For me, the worst episode is "The Counter-clock Incident." It's a totally nonsensical episode in every way. If time ran backward in the other universe, wouldn't their minds run backward too so they'd perceive it as forward? Not to mention the way four unrelated forms of inversion were lumped together even though there's no possible causal relation: temporal inversion (aging backward), functional inversion (controls working in reverse), directional inversion (ships flying backward), and
color inversion (black stars on white space). The whole thing is just so stupid. Although baby Arex is cute.
"The Practical Joker" is also a stupid episode. It makes no sense that a malfunction created by flying through a cosmic cloud could be cured by flying through it
again. That's about as credible as the sitcom cure for amnesia, a second bump on the head. (As a kid, I assumed it was because the ship had flown through in the opposite direction the second time. But the episode doesn't specify, so even that juvenile logic can't explain it.) Worse, though, is that the crewmembers are completely out of character. I can't buy that intelligent adults like them would break up laughing over such simpleminded, juvenile pranks. Not that I don't think they might enjoy a good prank, I just don't think the pranks here rose anywhere near the level of
good pranks, at least not in the mind of anyone older than eight. (And the proto-holodeck doesn't salvage it for me, since it's way too advanced for the period, given that holodecks seemed to be a novelty in TNG.)

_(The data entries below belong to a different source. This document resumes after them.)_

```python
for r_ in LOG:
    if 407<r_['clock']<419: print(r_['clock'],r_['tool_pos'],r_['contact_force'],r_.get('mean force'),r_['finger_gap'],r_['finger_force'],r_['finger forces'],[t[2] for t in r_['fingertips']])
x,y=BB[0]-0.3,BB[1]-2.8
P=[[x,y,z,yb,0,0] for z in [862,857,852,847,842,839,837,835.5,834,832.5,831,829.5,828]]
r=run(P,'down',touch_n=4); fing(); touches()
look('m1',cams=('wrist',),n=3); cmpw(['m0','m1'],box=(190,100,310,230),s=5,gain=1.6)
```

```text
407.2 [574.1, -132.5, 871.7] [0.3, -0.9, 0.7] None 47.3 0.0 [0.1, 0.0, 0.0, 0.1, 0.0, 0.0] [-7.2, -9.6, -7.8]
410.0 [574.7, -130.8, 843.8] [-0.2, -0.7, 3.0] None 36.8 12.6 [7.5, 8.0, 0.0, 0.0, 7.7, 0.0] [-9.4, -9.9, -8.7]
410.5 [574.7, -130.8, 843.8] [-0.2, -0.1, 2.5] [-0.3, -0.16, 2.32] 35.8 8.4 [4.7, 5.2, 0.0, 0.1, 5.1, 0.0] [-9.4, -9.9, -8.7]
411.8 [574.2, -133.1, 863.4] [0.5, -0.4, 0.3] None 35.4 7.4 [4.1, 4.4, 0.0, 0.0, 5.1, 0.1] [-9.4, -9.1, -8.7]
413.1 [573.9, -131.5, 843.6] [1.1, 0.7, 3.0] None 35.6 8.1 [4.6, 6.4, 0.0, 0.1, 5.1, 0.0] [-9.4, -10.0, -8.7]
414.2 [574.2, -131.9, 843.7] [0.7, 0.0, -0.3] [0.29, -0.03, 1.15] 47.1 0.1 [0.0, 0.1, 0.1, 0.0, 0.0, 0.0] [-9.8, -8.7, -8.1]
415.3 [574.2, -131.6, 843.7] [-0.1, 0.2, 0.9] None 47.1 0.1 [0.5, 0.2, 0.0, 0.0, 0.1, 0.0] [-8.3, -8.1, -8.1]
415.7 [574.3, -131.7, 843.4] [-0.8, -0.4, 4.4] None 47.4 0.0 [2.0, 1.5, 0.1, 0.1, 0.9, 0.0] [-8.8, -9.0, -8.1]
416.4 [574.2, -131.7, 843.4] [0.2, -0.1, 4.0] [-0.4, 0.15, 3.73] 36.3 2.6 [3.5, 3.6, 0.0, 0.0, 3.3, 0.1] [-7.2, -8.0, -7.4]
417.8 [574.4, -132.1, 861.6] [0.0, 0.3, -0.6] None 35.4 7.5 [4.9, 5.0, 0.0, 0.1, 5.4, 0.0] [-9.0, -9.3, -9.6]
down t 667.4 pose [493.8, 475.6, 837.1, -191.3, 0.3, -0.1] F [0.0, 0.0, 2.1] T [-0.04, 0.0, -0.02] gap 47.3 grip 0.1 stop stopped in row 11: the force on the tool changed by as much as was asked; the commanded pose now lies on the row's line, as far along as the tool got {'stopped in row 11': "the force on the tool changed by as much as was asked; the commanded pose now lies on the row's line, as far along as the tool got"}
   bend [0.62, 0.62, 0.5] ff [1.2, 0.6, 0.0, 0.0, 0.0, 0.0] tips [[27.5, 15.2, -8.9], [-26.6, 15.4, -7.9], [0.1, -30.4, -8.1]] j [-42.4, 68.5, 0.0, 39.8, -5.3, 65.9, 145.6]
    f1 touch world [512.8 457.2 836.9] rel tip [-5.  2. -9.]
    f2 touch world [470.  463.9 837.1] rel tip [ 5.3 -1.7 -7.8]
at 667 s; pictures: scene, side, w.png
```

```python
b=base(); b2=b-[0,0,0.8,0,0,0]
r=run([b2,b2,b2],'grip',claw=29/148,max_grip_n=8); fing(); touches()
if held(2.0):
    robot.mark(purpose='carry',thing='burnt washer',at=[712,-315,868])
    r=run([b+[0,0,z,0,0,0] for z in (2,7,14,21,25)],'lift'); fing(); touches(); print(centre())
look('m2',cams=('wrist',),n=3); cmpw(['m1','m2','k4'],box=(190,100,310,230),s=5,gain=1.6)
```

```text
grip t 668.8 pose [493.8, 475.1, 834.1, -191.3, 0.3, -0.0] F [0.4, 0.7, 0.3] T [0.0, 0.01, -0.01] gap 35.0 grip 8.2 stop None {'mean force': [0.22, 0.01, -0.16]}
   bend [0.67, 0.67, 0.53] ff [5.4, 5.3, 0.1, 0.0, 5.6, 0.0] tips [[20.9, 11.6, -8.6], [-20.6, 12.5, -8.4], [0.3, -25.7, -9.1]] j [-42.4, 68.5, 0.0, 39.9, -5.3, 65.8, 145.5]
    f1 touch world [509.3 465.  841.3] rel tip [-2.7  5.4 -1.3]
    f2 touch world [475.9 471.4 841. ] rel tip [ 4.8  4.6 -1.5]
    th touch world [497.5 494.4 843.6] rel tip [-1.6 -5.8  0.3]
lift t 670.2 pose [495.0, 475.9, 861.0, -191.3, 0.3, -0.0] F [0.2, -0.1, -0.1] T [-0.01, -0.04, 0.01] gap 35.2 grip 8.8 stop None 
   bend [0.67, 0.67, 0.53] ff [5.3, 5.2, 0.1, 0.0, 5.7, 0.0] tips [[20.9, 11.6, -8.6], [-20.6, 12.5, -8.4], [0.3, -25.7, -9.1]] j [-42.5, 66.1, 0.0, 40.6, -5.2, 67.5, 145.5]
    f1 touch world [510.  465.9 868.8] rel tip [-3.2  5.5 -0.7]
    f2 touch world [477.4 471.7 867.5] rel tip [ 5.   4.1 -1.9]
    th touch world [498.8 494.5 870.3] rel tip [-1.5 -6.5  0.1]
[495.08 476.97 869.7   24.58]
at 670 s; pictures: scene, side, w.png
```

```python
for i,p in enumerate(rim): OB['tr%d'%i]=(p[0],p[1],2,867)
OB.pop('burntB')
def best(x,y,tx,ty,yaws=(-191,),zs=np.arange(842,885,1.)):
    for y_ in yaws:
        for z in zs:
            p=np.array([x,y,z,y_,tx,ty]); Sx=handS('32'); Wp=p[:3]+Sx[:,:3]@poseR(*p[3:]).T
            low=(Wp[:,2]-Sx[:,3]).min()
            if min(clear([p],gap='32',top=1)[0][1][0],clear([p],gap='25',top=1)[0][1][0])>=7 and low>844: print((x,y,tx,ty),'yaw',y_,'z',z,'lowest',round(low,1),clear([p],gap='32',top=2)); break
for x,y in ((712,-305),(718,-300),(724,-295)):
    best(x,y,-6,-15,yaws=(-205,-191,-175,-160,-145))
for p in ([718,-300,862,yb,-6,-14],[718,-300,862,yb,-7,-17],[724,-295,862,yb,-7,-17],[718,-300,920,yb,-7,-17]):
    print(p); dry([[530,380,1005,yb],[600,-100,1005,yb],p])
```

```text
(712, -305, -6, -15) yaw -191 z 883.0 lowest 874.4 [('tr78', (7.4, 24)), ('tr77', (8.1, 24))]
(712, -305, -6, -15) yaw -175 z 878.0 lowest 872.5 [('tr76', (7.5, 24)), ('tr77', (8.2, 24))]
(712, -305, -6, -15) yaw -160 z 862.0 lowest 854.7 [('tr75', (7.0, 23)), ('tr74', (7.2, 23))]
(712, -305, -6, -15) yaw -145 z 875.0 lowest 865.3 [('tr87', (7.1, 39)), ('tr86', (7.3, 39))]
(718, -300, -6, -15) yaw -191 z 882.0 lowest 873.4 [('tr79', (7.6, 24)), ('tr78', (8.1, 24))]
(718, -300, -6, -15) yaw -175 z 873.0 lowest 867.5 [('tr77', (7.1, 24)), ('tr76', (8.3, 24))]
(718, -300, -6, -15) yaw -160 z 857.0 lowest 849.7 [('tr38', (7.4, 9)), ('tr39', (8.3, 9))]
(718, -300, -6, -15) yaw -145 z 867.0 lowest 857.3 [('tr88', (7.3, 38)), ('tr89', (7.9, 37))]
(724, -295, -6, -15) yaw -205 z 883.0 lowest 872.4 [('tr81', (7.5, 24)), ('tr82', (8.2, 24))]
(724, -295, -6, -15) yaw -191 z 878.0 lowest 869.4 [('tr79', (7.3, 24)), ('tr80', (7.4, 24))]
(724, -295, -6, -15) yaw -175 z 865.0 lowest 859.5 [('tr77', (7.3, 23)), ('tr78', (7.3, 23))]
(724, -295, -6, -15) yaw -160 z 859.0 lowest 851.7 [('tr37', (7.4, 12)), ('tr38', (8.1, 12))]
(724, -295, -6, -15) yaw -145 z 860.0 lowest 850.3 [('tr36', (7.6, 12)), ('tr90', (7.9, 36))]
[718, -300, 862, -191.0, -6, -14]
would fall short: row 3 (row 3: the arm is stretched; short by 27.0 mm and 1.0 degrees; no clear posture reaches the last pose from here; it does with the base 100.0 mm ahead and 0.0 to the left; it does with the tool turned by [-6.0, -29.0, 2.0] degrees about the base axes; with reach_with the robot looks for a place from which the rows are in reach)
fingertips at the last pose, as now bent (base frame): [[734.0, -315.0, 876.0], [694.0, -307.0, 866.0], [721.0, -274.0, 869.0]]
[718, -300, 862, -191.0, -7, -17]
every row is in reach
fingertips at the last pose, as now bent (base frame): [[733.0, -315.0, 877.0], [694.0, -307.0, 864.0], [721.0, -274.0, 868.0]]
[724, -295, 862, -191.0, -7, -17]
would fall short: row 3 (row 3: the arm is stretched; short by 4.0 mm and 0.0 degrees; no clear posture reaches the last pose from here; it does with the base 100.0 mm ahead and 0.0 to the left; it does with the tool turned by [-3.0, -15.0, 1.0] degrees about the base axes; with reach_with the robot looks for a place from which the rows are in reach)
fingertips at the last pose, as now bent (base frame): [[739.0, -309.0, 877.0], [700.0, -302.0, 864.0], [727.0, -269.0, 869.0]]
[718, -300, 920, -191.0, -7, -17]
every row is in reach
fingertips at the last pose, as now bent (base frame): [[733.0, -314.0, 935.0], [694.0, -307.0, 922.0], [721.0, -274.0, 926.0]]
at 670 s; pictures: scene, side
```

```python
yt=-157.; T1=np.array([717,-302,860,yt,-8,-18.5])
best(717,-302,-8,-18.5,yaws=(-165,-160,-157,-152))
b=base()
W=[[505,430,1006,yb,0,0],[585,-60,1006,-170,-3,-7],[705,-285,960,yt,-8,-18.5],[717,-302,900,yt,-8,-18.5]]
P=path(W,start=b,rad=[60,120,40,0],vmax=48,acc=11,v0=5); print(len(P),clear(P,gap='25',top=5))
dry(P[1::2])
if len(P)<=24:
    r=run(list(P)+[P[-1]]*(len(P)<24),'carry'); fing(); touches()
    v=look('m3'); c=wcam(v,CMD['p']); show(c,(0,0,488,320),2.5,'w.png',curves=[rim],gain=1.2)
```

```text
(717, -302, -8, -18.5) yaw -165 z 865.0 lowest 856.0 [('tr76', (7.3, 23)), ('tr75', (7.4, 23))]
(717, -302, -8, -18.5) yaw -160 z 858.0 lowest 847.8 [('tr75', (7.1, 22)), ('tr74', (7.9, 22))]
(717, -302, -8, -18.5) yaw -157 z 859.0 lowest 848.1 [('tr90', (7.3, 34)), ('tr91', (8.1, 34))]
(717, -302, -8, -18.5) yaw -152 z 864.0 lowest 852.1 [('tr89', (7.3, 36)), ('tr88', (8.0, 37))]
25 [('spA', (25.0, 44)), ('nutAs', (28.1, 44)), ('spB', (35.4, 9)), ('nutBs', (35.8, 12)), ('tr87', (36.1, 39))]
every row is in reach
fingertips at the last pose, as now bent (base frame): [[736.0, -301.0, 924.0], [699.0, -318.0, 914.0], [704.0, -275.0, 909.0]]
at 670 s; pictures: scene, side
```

It was hard to pick a third choice. I'm not fond of "More Tribbles, More Troubles" because the plot doesn't make sense. Why does the transporter work the second time the stasis beam is used when it was frozen the first time? Also, it makes no sense that Kirk would beam the tribbles over
before issuing his ultimatum. Why blow his leverage like that? I'm also not particularly fond of "Mudd's Women" because its portrayal of Chapel is rather degrading.
But I had to go with "The Magicks of Megas-tu." Not that it's a bad story in itself, but I have serious problems with two of its core concepts, in two very different ways. One is its heavy reliance on the continuous-creation model of cosmology, which has been thoroughly disproven and makes the episode as badly dated as a story about jungles on Venus. The other is its conceit that the Salem witch trials were a response to genuine supernatural phenomena. Those trials were a profound atrocity arising from a culture's pathological fear of feminine power and independence and a few individuals' cruelty toward their neighbors. And any story that sweeps that under the rug by claiming there was real magic behind it... well, it's like Holocaust denial on a smaller scale. It's trivializing a historical tragedy we can't allow ourselves to gloss over. Not to mention that in more general terms, the whole "aliens responsible for our folklore and mythology" trope was already a cliche at the time.
Which is a shame, since aside from those things, there's a lot to like about the episode.
(Actually, I kind of like how we tend to raise our children exposed to less violence (and more boobs) here in western Europe compared to the US.)
You guys are so lucky over there...
Finally, while I also like the TERRATIN episode, something strange and unexplained also happens right at the end, involving just how the city gets up to the Enterprise. It seems it's beamed up by way of a PHASER BEAM? Again, makes no sense.
Wasn't that a tractor beam? Or a visual representation of a transporter beam?